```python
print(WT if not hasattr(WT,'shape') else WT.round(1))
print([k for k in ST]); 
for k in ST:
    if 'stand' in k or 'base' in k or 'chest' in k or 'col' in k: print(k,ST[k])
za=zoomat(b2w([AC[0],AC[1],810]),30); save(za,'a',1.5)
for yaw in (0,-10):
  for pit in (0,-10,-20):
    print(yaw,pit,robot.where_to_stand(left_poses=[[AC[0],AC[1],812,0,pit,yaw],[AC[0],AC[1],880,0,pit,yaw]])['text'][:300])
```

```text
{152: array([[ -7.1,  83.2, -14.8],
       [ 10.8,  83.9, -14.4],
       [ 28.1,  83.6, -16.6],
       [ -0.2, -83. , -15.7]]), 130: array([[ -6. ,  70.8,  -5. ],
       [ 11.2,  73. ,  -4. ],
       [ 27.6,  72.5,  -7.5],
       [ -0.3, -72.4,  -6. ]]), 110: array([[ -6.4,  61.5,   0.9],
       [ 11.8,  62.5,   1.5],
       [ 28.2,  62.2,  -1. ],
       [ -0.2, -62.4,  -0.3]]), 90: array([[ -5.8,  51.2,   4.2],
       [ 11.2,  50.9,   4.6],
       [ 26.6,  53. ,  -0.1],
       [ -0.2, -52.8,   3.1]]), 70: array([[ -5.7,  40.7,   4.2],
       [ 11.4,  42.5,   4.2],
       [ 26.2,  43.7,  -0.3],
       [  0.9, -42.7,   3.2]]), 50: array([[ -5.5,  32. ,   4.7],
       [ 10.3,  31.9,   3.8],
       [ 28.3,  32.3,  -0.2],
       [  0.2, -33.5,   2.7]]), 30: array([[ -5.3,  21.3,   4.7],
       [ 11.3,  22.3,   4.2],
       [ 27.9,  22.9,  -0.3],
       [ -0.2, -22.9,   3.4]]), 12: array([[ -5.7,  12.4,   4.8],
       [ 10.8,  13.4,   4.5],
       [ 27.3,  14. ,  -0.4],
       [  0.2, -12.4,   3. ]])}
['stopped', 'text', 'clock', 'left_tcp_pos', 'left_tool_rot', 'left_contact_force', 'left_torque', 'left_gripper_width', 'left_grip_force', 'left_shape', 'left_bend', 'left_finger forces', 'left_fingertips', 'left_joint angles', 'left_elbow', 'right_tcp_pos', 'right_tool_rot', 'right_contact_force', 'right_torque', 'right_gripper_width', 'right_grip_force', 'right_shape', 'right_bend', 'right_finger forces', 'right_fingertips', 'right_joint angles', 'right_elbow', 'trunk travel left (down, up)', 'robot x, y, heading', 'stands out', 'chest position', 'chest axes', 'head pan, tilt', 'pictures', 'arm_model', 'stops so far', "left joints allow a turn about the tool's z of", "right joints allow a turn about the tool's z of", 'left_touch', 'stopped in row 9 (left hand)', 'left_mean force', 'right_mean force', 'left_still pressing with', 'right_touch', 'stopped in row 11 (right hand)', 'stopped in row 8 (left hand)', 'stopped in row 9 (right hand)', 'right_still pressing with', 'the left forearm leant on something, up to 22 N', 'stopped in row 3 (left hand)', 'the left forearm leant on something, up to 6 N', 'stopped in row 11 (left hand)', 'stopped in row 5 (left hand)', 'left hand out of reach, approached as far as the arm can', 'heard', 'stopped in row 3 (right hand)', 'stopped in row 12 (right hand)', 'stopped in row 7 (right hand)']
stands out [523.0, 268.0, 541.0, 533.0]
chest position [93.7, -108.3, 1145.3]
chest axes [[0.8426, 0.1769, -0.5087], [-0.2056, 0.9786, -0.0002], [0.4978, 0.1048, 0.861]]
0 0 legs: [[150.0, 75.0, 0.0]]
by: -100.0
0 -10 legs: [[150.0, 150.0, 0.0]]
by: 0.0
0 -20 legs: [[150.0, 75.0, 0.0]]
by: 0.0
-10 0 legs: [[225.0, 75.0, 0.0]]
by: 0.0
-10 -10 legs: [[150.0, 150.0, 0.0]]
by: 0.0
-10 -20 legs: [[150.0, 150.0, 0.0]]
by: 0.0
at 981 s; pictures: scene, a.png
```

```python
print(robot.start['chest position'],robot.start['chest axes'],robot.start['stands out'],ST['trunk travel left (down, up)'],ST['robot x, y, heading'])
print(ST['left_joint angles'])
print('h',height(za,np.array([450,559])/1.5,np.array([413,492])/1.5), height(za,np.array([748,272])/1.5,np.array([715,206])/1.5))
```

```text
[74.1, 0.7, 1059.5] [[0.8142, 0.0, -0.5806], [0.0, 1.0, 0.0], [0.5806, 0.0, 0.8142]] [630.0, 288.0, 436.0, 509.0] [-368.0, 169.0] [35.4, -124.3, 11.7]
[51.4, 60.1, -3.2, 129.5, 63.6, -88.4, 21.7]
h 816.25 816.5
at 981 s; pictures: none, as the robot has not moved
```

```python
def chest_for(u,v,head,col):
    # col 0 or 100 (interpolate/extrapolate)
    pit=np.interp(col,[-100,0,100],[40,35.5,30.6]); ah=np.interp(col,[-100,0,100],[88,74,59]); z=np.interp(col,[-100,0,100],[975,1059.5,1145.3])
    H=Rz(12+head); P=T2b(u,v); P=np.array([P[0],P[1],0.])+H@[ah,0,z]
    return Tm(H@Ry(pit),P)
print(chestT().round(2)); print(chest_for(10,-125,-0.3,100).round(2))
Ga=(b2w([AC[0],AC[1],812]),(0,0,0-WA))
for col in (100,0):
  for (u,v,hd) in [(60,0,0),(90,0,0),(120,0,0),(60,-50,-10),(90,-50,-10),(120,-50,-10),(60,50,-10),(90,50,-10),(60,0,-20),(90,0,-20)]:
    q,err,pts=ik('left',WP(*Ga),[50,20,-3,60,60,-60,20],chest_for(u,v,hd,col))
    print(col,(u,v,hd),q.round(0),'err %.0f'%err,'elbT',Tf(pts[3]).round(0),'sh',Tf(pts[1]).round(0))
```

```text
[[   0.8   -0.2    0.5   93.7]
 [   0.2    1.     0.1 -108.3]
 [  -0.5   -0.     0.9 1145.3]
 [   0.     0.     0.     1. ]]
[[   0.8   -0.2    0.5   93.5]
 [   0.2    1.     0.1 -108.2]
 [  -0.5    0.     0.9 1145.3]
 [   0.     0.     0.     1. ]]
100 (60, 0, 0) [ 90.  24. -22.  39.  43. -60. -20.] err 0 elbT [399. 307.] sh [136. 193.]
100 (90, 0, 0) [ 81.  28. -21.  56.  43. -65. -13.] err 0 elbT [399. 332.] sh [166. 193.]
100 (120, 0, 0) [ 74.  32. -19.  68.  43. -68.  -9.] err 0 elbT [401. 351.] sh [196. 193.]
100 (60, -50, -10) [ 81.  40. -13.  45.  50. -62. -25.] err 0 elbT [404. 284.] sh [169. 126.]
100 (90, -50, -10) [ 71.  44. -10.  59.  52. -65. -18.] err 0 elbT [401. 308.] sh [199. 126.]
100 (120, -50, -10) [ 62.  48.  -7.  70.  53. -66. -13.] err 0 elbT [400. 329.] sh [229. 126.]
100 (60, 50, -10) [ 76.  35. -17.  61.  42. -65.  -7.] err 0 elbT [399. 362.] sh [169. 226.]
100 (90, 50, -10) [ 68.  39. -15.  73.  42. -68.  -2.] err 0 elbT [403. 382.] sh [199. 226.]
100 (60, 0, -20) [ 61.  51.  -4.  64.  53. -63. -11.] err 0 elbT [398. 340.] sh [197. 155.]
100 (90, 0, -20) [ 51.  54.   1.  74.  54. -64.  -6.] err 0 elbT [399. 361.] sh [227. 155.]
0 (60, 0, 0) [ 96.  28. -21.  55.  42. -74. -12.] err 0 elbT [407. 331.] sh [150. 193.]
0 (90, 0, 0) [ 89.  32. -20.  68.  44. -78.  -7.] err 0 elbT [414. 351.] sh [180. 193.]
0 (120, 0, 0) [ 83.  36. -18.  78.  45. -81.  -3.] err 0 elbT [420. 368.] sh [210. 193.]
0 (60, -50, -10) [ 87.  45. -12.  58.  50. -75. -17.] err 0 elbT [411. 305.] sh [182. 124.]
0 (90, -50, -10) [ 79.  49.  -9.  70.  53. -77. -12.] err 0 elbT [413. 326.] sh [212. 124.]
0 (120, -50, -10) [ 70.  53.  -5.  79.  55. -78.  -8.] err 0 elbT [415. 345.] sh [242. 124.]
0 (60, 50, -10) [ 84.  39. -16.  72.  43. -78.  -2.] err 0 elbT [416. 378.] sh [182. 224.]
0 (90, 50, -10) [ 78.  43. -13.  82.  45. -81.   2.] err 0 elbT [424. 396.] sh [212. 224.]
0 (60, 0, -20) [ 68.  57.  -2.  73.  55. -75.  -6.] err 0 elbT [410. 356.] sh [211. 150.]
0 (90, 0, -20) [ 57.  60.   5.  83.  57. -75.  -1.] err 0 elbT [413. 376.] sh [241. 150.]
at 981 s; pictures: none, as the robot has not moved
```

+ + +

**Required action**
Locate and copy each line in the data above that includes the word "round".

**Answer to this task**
print(WT if not hasattr(WT,'shape') else WT.round(1))
print(chestT().round(2)); print(chest_for(10,-125,-0.3,100).round(2))
    print(col,(u,v,hd),q.round(0),'err %.0f'%err,'elbT',Tf(pts[3]).round(0),'sh',Tf(pts[1]).round(0))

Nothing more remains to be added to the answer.